Imagine a world where Breath of the Wild was made without the financial force of Nintendo behind it. Imagine that it was made by a team more interested in Star Wars than in Lord of the Rings, and then imagine that rather than the ruins of Hyrule, it’s set in a vast, deserted alien world. The game you’re imagining is Star Overdrive.

If you’re looking for shorthand, Star Overdrive is an indie sci-fi Breath of the Wild. There’s a place where that could be my review, but, this is not that place, so I’d better provide you with a touch more context.

Coming from the team at Caracal Games, and published by indie powerhouse Dear Villagers, Star Overdrive is a third-person adventure where you become Bios, a hoverboard and headphone-toting space farer who’s searching for his lost girlfriend, Nous.

That search takes you to the distant and mostly deserted planet of Cebete, a vast wasteland where metal ruins leer hungrily out of the sand, and the vast bones of ancient creatures lie bleached by the sun. It’s all presented in Breath of the Wild-esque cel-shaded visuals, though there’s much more wasteland here than there ever was in Hyrule. It’s definitely an attractive game, managing to do a lot with a little. The azure blue skies and sandy strata are enhanced by dust particles, gusts of wind and the gleaming rings of nearby planets, and Cebete feels like a real and solid place.

It is a quiet place, though, and the one thing that Caracal Games have absolutely captured is a sense of loneliness, of yearning, and of regret as Bios searches for Nous. Many moments are accompanied by the sound of the wind, with the odd atonal note or two, but you can feel quite alone. It enhances the worry and the desperation that Bios is experiencing though, and gives a unique sense of pace that its inspiration didn’t always have.

Star Overdrive bream abilities

Much of the storytelling is delivered via Nous’s personal logs, each tape found amongst the decaying mining drills and forgotten biodomes of an abandoned mining operation. She’s clearly strong and independent, but it’s clear that the weight of her situation is becoming increasingly clear to her.

Our hero doesn’t immediately seem like an ideal choice. There’s a dose of Chris Pratt’s Starlord about Bios, as he rocks a cassette player, keytar-sword and over-ear headphones, and as you explore, you’ll find a series of cassette tapes beyond Nous’s logs.
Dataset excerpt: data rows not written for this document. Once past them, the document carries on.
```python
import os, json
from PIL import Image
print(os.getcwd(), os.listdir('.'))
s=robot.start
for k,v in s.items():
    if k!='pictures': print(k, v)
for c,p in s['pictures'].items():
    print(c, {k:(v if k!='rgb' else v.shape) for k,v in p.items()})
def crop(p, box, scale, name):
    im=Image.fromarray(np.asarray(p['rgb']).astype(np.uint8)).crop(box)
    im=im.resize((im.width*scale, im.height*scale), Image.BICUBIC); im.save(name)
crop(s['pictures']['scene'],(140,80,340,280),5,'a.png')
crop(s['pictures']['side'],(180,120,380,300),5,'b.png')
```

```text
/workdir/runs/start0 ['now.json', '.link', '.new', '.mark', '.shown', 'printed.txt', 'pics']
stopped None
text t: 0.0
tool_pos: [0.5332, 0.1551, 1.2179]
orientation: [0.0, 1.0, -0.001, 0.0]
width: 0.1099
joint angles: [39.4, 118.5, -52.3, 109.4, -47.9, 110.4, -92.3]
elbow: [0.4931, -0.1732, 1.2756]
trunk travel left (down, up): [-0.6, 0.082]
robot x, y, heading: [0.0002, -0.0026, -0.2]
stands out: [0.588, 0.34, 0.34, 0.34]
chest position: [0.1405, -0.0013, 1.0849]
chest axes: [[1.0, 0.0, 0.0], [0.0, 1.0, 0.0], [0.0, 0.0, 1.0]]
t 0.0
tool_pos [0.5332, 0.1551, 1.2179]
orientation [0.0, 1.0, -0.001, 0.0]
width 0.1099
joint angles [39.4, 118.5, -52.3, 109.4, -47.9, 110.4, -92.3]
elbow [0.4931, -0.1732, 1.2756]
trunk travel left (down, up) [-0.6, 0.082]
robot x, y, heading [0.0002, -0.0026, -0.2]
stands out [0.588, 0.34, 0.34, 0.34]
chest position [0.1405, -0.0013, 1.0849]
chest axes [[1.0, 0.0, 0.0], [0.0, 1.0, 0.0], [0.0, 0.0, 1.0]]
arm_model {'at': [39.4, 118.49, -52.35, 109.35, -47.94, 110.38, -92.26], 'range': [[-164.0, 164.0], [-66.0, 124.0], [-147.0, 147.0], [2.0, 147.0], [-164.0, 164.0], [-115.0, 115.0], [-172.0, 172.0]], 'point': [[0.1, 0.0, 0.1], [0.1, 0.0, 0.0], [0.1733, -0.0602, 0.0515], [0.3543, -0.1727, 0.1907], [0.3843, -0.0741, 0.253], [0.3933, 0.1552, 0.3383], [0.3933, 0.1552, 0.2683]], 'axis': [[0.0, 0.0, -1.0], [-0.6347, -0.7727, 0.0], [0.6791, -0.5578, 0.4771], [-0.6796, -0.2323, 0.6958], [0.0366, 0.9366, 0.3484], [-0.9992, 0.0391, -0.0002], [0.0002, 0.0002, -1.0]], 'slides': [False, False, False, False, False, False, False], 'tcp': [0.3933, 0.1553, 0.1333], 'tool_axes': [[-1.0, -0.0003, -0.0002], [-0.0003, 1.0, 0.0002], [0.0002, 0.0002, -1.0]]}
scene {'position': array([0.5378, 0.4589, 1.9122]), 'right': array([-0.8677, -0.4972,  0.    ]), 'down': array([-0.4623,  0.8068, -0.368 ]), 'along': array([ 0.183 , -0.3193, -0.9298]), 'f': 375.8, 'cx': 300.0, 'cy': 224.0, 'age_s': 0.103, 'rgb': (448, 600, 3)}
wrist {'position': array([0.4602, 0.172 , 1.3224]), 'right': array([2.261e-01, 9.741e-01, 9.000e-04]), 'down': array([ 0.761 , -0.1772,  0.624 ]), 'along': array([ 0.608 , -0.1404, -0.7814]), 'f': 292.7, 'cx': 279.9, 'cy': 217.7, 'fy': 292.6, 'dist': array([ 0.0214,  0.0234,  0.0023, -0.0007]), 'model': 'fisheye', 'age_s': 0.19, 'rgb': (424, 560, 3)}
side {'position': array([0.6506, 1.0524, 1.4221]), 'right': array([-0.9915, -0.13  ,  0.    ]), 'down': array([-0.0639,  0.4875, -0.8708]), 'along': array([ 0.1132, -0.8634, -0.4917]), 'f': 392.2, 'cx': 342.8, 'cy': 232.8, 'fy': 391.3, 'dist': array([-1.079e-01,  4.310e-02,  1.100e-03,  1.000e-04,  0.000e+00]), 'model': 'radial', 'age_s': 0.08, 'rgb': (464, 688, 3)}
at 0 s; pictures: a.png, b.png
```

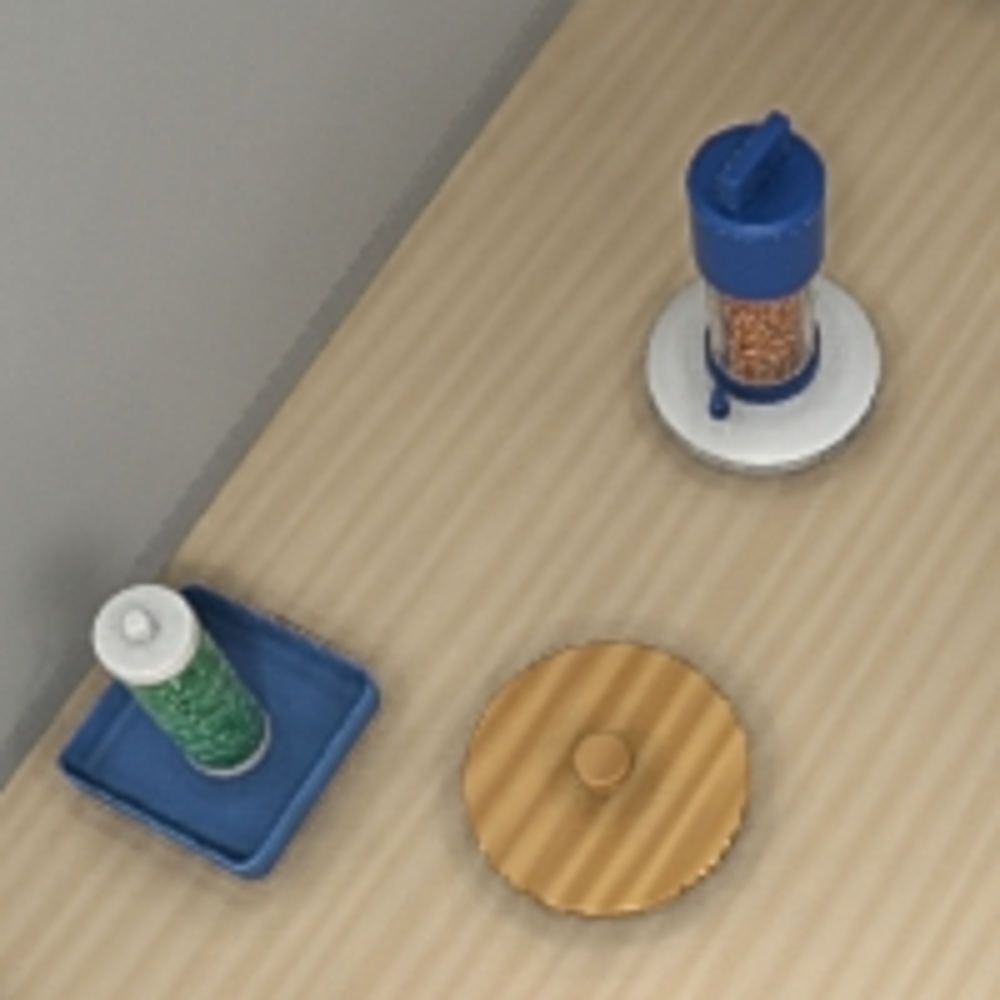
These each hold a classic rock-styled anthem, and while they’re enjoyable enough, they just don’t quite fit with the overarching sound design or the image they’ve constructed for Bios.

Andrea Federici’s excellent soundtrack mixes Vangelis-esque synth with sweeping Satriani-styled electric guitar, and this feels perfectly in tune with the rest of the game. Stylistically, I wanted the additional musical numbers to sit somewhere between Synthwave and Metalcore – something like Gunship or Bad Omens perhaps – but I was left wanting

Bios’s hoverboard is his main source of transportation, and it’s one of the highlights of the game, letting you go boosting, jumping and tricking your way across the sand dunes. Your abilities are fundamentally tied to your hoverboard’s enhancements, and you can craft and build new parts for your board, making it faster, stronger and more manoeuvrable. As part of that, you’ll find a steady stream of races, time trials and collectathons that put your boarding skills to the test, and though they’re occasionally frustrating, overall they do a great job of breaking up the exploration.

Besides your hoverboard, you have a growing set of powers. As with other elements of Star Overdrive, these are heavily influenced by Breath of the Wild. Whether it’s a magnetic push and pull or the ability to freeze time, you have to utilise them to solve puzzles and traverse huge areas, and while they’re slavishly reminiscent of Nintendo’s green-clad hero, there’s enough cleverness and skill to make Star Overdrive feel like its own thing.

Not to sound like a broken record, but the Breath of the Wild comparisons become even more obvious with towers to climb to unlock the map, and shrine-like mining levels that further power up your character. The way they’re implemented may be a riff on Nintendo’s original work, but they’re done well enough that you can forgive it most of its foibles.

Those foibles include lacklustre combat – a chore made all the more annoying by a lack of an enemy lock-on – a few performance stutters, and a camera that is occasionally the wrong side of helpful.

Star Overdrive also makes a terrible habit of showing you the Game Over screen and playing a mournful few notes every time you make a mistake, when really it just means you’ve died and it’s going to reset you relatively near to where you were a moment ago. Caracal really should patch this out immediately because it’s ridiculous and silly, and the longer you play the game, the more it feels like a cruel joke.